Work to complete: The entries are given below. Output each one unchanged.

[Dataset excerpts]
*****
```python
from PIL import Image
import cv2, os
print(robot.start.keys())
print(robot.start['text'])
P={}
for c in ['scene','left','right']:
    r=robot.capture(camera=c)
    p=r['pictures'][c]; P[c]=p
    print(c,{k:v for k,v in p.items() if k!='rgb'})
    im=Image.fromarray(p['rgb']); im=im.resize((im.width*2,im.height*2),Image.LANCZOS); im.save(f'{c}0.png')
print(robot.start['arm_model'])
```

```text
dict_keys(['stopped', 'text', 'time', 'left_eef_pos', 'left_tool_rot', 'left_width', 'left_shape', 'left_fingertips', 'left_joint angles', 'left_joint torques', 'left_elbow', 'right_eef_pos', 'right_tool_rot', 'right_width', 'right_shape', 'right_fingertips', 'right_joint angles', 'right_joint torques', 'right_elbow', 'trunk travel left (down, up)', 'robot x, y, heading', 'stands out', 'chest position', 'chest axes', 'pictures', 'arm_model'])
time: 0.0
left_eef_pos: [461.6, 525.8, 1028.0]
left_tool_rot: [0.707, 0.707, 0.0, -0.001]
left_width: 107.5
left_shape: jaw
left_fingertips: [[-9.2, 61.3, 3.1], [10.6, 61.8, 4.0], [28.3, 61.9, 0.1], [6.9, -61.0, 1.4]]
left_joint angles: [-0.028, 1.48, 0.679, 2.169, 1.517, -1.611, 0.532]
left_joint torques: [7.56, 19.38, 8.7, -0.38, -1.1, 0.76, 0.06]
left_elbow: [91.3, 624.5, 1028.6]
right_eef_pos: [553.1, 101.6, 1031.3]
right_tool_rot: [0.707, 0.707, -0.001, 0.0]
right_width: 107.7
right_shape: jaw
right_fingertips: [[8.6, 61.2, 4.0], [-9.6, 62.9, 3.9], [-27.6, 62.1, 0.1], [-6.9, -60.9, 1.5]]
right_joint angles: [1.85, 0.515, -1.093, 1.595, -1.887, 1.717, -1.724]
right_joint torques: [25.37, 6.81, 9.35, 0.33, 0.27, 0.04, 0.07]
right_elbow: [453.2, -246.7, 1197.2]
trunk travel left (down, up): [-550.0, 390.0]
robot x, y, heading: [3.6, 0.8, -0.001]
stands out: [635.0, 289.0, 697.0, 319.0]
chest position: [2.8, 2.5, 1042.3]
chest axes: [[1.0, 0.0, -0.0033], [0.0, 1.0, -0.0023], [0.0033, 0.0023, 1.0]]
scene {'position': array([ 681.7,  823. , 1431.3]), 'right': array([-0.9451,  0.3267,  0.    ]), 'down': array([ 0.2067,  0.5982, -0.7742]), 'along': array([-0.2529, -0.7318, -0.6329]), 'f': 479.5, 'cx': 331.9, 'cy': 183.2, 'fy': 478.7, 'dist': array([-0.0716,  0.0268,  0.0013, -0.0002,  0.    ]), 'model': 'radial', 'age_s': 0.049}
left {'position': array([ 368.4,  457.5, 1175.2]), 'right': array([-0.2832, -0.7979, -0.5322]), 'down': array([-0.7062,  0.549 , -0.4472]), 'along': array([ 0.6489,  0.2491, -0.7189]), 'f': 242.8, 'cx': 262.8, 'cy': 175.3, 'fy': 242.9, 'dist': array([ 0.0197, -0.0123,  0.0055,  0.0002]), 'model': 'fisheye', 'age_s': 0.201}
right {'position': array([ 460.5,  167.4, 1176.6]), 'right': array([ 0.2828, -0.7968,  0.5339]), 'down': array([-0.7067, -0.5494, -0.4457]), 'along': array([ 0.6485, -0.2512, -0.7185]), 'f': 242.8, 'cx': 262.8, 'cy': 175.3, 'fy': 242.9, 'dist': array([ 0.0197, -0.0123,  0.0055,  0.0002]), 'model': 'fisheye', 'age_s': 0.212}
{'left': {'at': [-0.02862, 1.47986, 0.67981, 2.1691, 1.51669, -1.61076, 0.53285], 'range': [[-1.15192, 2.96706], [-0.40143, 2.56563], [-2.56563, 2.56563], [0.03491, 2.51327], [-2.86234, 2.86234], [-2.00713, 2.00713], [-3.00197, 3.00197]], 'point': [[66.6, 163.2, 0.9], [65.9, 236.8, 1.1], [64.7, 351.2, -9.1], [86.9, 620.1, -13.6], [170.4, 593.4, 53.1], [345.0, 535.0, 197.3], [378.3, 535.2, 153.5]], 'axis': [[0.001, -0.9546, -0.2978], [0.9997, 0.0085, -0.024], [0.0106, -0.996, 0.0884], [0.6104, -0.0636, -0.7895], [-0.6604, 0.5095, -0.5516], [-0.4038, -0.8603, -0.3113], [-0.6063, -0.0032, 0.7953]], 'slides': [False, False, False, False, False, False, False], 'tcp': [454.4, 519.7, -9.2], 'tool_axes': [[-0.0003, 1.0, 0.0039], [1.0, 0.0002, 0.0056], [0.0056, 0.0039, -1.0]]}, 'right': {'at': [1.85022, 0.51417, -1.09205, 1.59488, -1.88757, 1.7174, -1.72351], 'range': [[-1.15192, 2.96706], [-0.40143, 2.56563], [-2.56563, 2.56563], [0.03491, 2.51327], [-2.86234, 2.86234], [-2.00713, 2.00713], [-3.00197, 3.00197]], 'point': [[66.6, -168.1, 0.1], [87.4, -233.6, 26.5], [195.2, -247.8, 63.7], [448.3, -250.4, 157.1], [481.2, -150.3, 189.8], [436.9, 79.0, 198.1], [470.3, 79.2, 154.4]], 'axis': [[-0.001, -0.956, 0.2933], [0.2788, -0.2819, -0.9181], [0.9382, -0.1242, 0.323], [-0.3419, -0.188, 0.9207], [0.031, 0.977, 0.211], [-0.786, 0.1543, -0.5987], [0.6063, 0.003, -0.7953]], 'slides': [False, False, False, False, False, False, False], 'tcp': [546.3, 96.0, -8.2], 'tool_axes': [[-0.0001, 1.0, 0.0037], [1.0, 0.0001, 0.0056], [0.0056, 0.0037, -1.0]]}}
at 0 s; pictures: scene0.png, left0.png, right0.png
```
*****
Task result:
```python
from PIL import Image
import cv2, os
print(robot.start.keys())
print(robot.start['text'])
P={}
for c in ['scene','left','right']:
    r=robot.capture(camera=c)
    p=r['pictures'][c]; P[c]=p
    print(c,{k:v for k,v in p.items() if k!='rgb'})
    im=Image.fromarray(p['rgb']); im=im.resize((im.width*2,im.height*2),Image.LANCZOS); im.save(f'{c}0.png')
print(robot.start['arm_model'])
```

```text
dict_keys(['stopped', 'text', 'time', 'left_eef_pos', 'left_tool_rot', 'left_width', 'left_shape', 'left_fingertips', 'left_joint angles', 'left_joint torques', 'left_elbow', 'right_eef_pos', 'right_tool_rot', 'right_width', 'right_shape', 'right_fingertips', 'right_joint angles', 'right_joint torques', 'right_elbow', 'trunk travel left (down, up)', 'robot x, y, heading', 'stands out', 'chest position', 'chest axes', 'pictures', 'arm_model'])
time: 0.0
left_eef_pos: [461.6, 525.8, 1028.0]
left_tool_rot: [0.707, 0.707, 0.0, -0.001]
left_width: 107.5
left_shape: jaw
left_fingertips: [[-9.2, 61.3, 3.1], [10.6, 61.8, 4.0], [28.3, 61.9, 0.1], [6.9, -61.0, 1.4]]
left_joint angles: [-0.028, 1.48, 0.679, 2.169, 1.517, -1.611, 0.532]
left_joint torques: [7.56, 19.38, 8.7, -0.38, -1.1, 0.76, 0.06]
left_elbow: [91.3, 624.5, 1028.6]
right_eef_pos: [553.1, 101.6, 1031.3]
right_tool_rot: [0.707, 0.707, -0.001, 0.0]
right_width: 107.7
right_shape: jaw
right_fingertips: [[8.6, 61.2, 4.0], [-9.6, 62.9, 3.9], [-27.6, 62.1, 0.1], [-6.9, -60.9, 1.5]]
right_joint angles: [1.85, 0.515, -1.093, 1.595, -1.887, 1.717, -1.724]
right_joint torques: [25.37, 6.81, 9.35, 0.33, 0.27, 0.04, 0.07]
right_elbow: [453.2, -246.7, 1197.2]
trunk travel left (down, up): [-550.0, 390.0]
robot x, y, heading: [3.6, 0.8, -0.001]
stands out: [635.0, 289.0, 697.0, 319.0]
chest position: [2.8, 2.5, 1042.3]
chest axes: [[1.0, 0.0, -0.0033], [0.0, 1.0, -0.0023], [0.0033, 0.0023, 1.0]]
scene {'position': array([ 681.7,  823. , 1431.3]), 'right': array([-0.9451,  0.3267,  0.    ]), 'down': array([ 0.2067,  0.5982, -0.7742]), 'along': array([-0.2529, -0.7318, -0.6329]), 'f': 479.5, 'cx': 331.9, 'cy': 183.2, 'fy': 478.7, 'dist': array([-0.0716,  0.0268,  0.0013, -0.0002,  0.    ]), 'model': 'radial', 'age_s': 0.049}
left {'position': array([ 368.4,  457.5, 1175.2]), 'right': array([-0.2832, -0.7979, -0.5322]), 'down': array([-0.7062,  0.549 , -0.4472]), 'along': array([ 0.6489,  0.2491, -0.7189]), 'f': 242.8, 'cx': 262.8, 'cy': 175.3, 'fy': 242.9, 'dist': array([ 0.0197, -0.0123,  0.0055,  0.0002]), 'model': 'fisheye', 'age_s': 0.201}
right {'position': array([ 460.5,  167.4, 1176.6]), 'right': array([ 0.2828, -0.7968,  0.5339]), 'down': array([-0.7067, -0.5494, -0.4457]), 'along': array([ 0.6485, -0.2512, -0.7185]), 'f': 242.8, 'cx': 262.8, 'cy': 175.3, 'fy': 242.9, 'dist': array([ 0.0197, -0.0123,  0.0055,  0.0002]), 'model': 'fisheye', 'age_s': 0.212}
{'left': {'at': [-0.02862, 1.47986, 0.67981, 2.1691, 1.51669, -1.61076, 0.53285], 'range': [[-1.15192, 2.96706], [-0.40143, 2.56563], [-2.56563, 2.56563], [0.03491, 2.51327], [-2.86234, 2.86234], [-2.00713, 2.00713], [-3.00197, 3.00197]], 'point': [[66.6, 163.2, 0.9], [65.9, 236.8, 1.1], [64.7, 351.2, -9.1], [86.9, 620.1, -13.6], [170.4, 593.4, 53.1], [345.0, 535.0, 197.3], [378.3, 535.2, 153.5]], 'axis': [[0.001, -0.9546, -0.2978], [0.9997, 0.0085, -0.024], [0.0106, -0.996, 0.0884], [0.6104, -0.0636, -0.7895], [-0.6604, 0.5095, -0.5516], [-0.4038, -0.8603, -0.3113], [-0.6063, -0.0032, 0.7953]], 'slides': [False, False, False, False, False, False, False], 'tcp': [454.4, 519.7, -9.2], 'tool_axes': [[-0.0003, 1.0, 0.0039], [1.0, 0.0002, 0.0056], [0.0056, 0.0039, -1.0]]}, 'right': {'at': [1.85022, 0.51417, -1.09205, 1.59488, -1.88757, 1.7174, -1.72351], 'range': [[-1.15192, 2.96706], [-0.40143, 2.56563], [-2.56563, 2.56563], [0.03491, 2.51327], [-2.86234, 2.86234], [-2.00713, 2.00713], [-3.00197, 3.00197]], 'point': [[66.6, -168.1, 0.1], [87.4, -233.6, 26.5], [195.2, -247.8, 63.7], [448.3, -250.4, 157.1], [481.2, -150.3, 189.8], [436.9, 79.0, 198.1], [470.3, 79.2, 154.4]], 'axis': [[-0.001, -0.956, 0.2933], [0.2788, -0.2819, -0.9181], [0.9382, -0.1242, 0.323], [-0.3419, -0.188, 0.9207], [0.031, 0.977, 0.211], [-0.786, 0.1543, -0.5987], [0.6063, 0.003, -0.7953]], 'slides': [False, False, False, False, False, False, False], 'tcp': [546.3, 96.0, -8.2], 'tool_axes': [[-0.0001, 1.0, 0.0037], [1.0, 0.0001, 0.0056], [0.0056, 0.0037, -1.0]]}}
at 0 s; pictures: scene0.png, left0.png, right0.png
```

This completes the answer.